[ExI] Huxley or Orwell - who got it right?

spike spike66 at att.net
Sun Feb 5 16:41:44 UTC 2017


 

 

From: extropy-chat [mailto:extropy-chat-bounces at lists.extropy.org] On Behalf Of John Clark



 

>…Arthur C Clarke wrote a couple of novels that were supposed to depict dystopian societies (Against The Fall Of Night and The City And the Stars) in them everybody was happy, healthy, educated and rich. Oh and by the way they were immortal too.  As a kid I figured there must be something wrong with me because I didn't think that sounded so bad, and even now I feel it beats a poke in the eye with a sharp stick.
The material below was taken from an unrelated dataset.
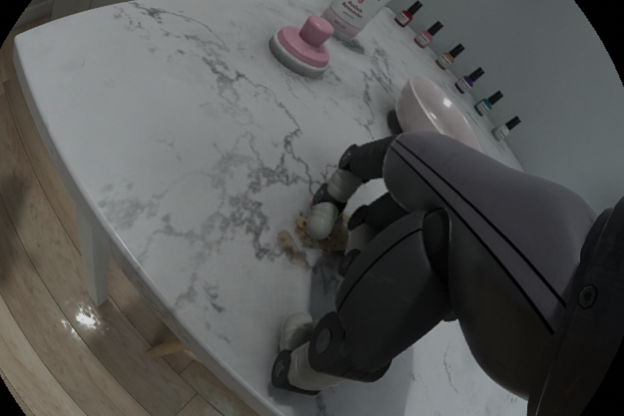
At the end of the books the hero makes everything right and people are no longer happy or immortal but it's supposed to be better for society…John K Clark

 

 

Ja, Clarke was good at the more utopian novels.  I liked his stuff, even while reading the darker material.  I considered it more likely to pan out the Clarke way than the alternatives.  John is Sir Arthur a relative of you?

 

No one knew the answer to that Star Trek episode where they arrived to find there were no problems to solve.  It has been over 45 years since I saw it, so I don’t really know, but as I recall, that was the episode where they kept thinking something somewhere must be wrong with a place where there was nothing to do but play.  They never really did find it.

 

Cocoon is an example of an alien species which comes to earth from a place where the inhabitants were peaceful and immortal.  They take aged humans to their planet where they have the option of healthy immortality, but they choose to return to earth and perish.  Oy vey.  I liked the movies anyway, and consider them well done for the 1980s.  It was a fun what-if: a group of sick old people get access to the fountain of youth.